The Stimson Center publishes the Red Cell series. Drawing upon the legacy of the CIA’s Red Cell—established following the September 11 attacks to avoid similar analytic failures in the future—the project works to challenge assumptions, misperceptions, and groupthink with a view to encouraging alternative approaches to America’s foreign and national security policy challenges. For more information about the Stimson Center’s Red Cell Project, see https://www.stimson.org/project/red-cell/.

Red Cell

It is a sign of our times that both the study of history in US schools and universities and history as a profession are in serious decline. The major powers are ignoring historical experiences altogether in formulating policies, abusing them, and manufacturing fictional versions. Three generations after World War II, the lessons from the Great Depression, the Cold War, the unification of Europe, and even the more recent “dot.com” bubble appear to have faded from decisionmakers’ memories. The tyranny of the present exacerbates the risk that Western governments will make the same mistakes again.

The troubling consequence of this culture of ahistoricism is that the invaluable lessons of historical experience seem largely absent from the decision-making of current economic, geopolitical, and technological leaders in the United States and elsewhere. The use and abuse of history is, of course, not new. For centuries, governments, for purposes of legitimacy, nationalist bluster, and mythmaking, have made forgetfulness of past lessons their standard fare. When they do remember, the lessons they choose obliterate all others. For Serbs, all security emergencies are seen through the 1389 Battle of Kosovo; for modern China, it’s the “century of humiliation” that remains the obsession 75 years after it ended. History is often misused to rationalize irredentist claims, whether Adolf Hitler’s over the Sudetenland, or Vladimir Putin’s over Ukraine and the Russian “near abroad.”
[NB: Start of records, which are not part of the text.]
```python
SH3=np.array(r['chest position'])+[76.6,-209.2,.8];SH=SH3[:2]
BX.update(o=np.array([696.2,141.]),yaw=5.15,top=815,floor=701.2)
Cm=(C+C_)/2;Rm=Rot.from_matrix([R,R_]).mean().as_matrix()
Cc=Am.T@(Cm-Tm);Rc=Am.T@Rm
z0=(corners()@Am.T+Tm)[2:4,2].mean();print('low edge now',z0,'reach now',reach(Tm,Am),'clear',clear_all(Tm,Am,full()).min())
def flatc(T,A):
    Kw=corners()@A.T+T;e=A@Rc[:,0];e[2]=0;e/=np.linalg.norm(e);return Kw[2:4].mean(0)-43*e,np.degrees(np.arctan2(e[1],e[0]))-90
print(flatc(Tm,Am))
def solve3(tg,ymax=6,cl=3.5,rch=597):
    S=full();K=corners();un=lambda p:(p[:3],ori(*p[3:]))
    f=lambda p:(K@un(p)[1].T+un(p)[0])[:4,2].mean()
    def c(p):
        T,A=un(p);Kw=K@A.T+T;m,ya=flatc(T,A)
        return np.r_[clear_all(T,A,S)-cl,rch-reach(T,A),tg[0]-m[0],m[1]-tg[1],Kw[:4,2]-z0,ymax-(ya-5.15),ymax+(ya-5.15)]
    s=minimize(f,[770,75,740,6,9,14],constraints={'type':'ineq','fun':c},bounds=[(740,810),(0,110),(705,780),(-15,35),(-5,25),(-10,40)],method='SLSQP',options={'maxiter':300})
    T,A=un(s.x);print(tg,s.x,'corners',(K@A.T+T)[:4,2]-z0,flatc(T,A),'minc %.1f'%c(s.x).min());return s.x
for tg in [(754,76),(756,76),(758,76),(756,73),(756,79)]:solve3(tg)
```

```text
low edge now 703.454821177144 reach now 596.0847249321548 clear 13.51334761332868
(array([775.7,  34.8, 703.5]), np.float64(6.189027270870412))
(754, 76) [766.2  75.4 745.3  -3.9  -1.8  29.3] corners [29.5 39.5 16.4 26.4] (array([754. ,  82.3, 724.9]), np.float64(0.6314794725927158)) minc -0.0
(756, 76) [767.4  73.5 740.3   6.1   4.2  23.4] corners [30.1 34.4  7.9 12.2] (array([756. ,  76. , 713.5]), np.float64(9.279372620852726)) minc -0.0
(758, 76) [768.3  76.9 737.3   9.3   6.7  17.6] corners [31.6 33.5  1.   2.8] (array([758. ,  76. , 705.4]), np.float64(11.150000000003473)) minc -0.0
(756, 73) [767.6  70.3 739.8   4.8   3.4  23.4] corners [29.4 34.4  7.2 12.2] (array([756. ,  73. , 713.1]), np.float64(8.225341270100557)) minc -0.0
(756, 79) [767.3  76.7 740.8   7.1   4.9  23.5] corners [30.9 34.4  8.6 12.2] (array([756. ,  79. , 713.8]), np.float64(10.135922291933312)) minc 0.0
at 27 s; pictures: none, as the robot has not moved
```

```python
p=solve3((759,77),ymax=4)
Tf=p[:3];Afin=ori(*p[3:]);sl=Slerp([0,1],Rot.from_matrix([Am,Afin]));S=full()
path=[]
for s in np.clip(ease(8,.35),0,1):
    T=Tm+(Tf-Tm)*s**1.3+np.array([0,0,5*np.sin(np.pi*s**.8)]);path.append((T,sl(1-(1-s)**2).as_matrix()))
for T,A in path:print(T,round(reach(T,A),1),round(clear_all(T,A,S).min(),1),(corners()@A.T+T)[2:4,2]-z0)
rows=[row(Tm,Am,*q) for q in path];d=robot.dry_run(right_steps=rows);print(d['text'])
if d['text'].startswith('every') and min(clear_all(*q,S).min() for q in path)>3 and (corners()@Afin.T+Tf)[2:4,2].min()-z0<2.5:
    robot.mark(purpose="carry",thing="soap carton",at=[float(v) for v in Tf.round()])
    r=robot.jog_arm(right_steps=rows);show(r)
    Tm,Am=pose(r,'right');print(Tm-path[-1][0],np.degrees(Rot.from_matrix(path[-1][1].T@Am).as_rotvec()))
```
A deficit in historical understanding and culture has led to underestimating others’ nationalism, a big factor in failed post-WWII US foreign policies. In Vietnam, the United States discounted the fact that, despite being split, the North and South Vietnamese people had a common homeland and saw the United States as another invader like the French, whom they fought for seven years and ejected, and even China, with whom Vietnam had a 1,000-year history of conflict.

Washington would have done better to support Vietnamese independence, something Ho Chi Minh, who worked with the OSS during World War II, requested in a letter to President Harry Truman. Ignoring Vietnamese nationalism and doubling down on the anti-communist “domino” theory explains why Washington ignored warnings from the State Department’s Asia hands that it could bomb Hanoi into submission.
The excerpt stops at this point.